その中の、「経済・財政新生計画改革実行プログラム2024」の内容をまとめてみました。

概要と位置づけ

 この計画は、2024年の骨太方針第3章「経済・財政新生計画」(2025-2030年度)に基づき、EBPMの強化策や経済・財政一体改革の工程を具体化するものです。社会保障、文教・科学技術、社会資本整備、地方行財政の4分野について、2025-2027年度を中心に改革のロードマップを示しています。

1-1.社会保障分野

 社会保障制度の持続可能性を確保するため、現役世代と高齢世代の給付・負担構造の見直しを進めます。具体的には、勤労者皆保険の実現に向けた取組、医療・介護制度の改革、全世代型社会保障制度の構築を目指します。特に、医療DXの推進、地域医療構想の見直し、介護の生産性向上などが重点項目として挙げられています。

1-2.文教・科学技術分野

 教師を取り巻く環境整備について、文部科学省と教育委員会等が連携して一体的に推進します。また、GIGAスクール構想の下での学びの効果検証や教育データの利活用促進を含む教育DXの加速を図ります。高等教育については、少子化の急速な進行を見据えた機能強化に向けた取組を進めていきます。

1-3.社会資本整備分野

 高度経済成長期以降に整備されたインフラの老朽化対策や、人口減少による担い手不足への対応が必要となっています。
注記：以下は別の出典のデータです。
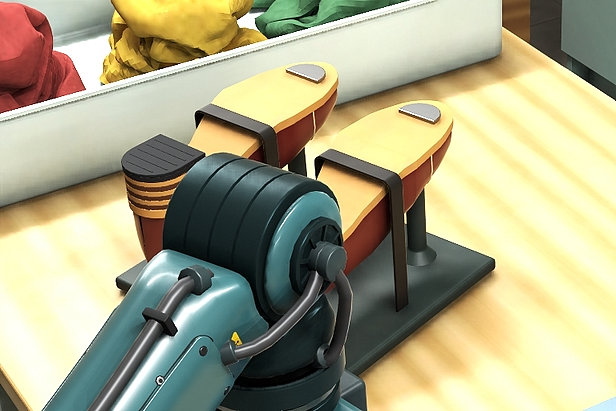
持続可能なまちづくりとインフラメンテナンスサイクルの構築を目指し、地域の将来像を踏まえた施設の集約・複合化等を推進します。また、インフラを「群」として捉えた広域的な戦略的インフラマネジメントや、インフラデータの分野横断的な整備・オープン化等を進めます。

1-4.地方行財政分野

 人口減少による担い手不足や少子高齢化が進む中、持続可能な地方行財政基盤を構築するため、自治体DXの推進、地方自治体の広域連携や多様な主体との連携・協働、財政マネジメントの強化等に取り組みます。特に住民と行政との接点(フロントヤード)と内部事務(バックヤード)の一体的な改革を推進するとともに、デジタル人材の確保・育成、マイナンバーカード等のデジタルインフラの整備を進めます。
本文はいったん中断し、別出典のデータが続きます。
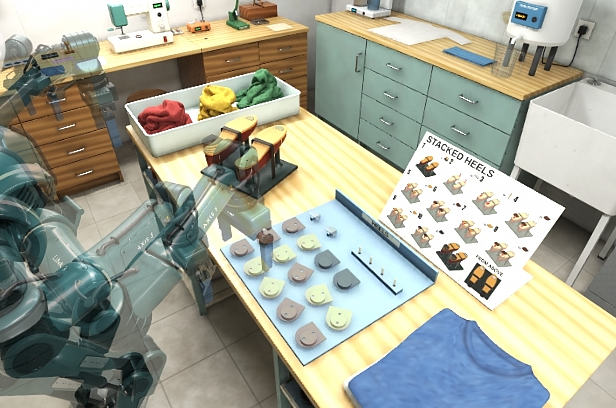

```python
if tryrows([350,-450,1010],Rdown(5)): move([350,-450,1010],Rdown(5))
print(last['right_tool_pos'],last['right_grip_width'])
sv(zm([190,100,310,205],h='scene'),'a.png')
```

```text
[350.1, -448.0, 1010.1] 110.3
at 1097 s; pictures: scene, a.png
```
 このプログラムを通じて、財政状況の改善を進め、力強く発展する、危機に強靭な経済・財政の構築を目指します。限られたリソースから高い政策効果を生み出し、客観的なデータに基づくワイズスペンディング(賢明な支出)の徹底につなげていくことが意図されています。

 

 この中でやはり気になる部分は社会保障分野のうち、医療介護についてですので、こちらについての改革についても記載していきます。

2-1.医療DXによる効率化・質の向上

 全国医療情報プラットフォームの構築を進め、2025年3月末までにオンライン資格確認等システムを導入した医療機関での電子処方箋の導入を目指します。また、電子カルテ情報共有サービスの構築、標準型電子カルテの提供、社会保険診療報酬支払基金の抜本的改組などを段階的に実施していきます。

2-2.医療提供体制の改革

 新たな地域医療構想について、2024年末までの検討結果に基づき制度改正を行い、2026年度に都道府県における構想策定、2027年度から新たな地域医療構想の取組を実施する計画です。また、2024年末に策定される医師偏在対策の総合的なパッケージに基づく制度改正も予定されています。

2-3.医療従事者の働き方改革

 医師の働き方改革の施行後の状況等を踏まえ、医療従事者におけるタスク・シフト/シェアを検討します。また、多剤重複投薬等の適正化について、2024年度診療報酬改定の影響の検証等を踏まえ、2026年度診療報酬改定において必要な見直しを検討します。

2-4.介護サービスの改革

 介護の生産性・質の向上のため、ロボット・ICT活用、協働化・大規模化を推進し、KPIに基づく進捗管理を行います。また、医療費適正化や都道府県のガバナンス強化等に資するよう、国民健康保険の調整交付金や保険者努力支援制度その他の財政支援の在り方について検討を行い、2025年度までに一定の結論を得ることを目指します。

2-5.給付の適正化

 介護保険における「一定以上所得」(2割負担)の判断基準の見直しについては2025年度まで、多床室の室料負担の更なる見直しについては2027年度の前までに結論を得て、必要な制度改正等を実施します。また、医療・介護における「現役並み所得」(3割負担)の判断基準の見直しについて、2028年度までに検討を行う予定です。

2-6.医薬品関連の改革

 医薬品や医療技術の保険収載の判断等において費用対効果や財政影響などの経済性評価を活用することや、保険対象外の医薬品等に係る保険外併用療養を柔軟に活用・拡大することについて検討します。また、2025年度薬価改定については、骨太方針2024を踏まえて実施する方針です。

 これらの改革を通じて、持続可能で質の高い医療・介護サービスの提供体制の構築を目指すとともに、効率的な運営と財政の健全化を図ることが意図されています。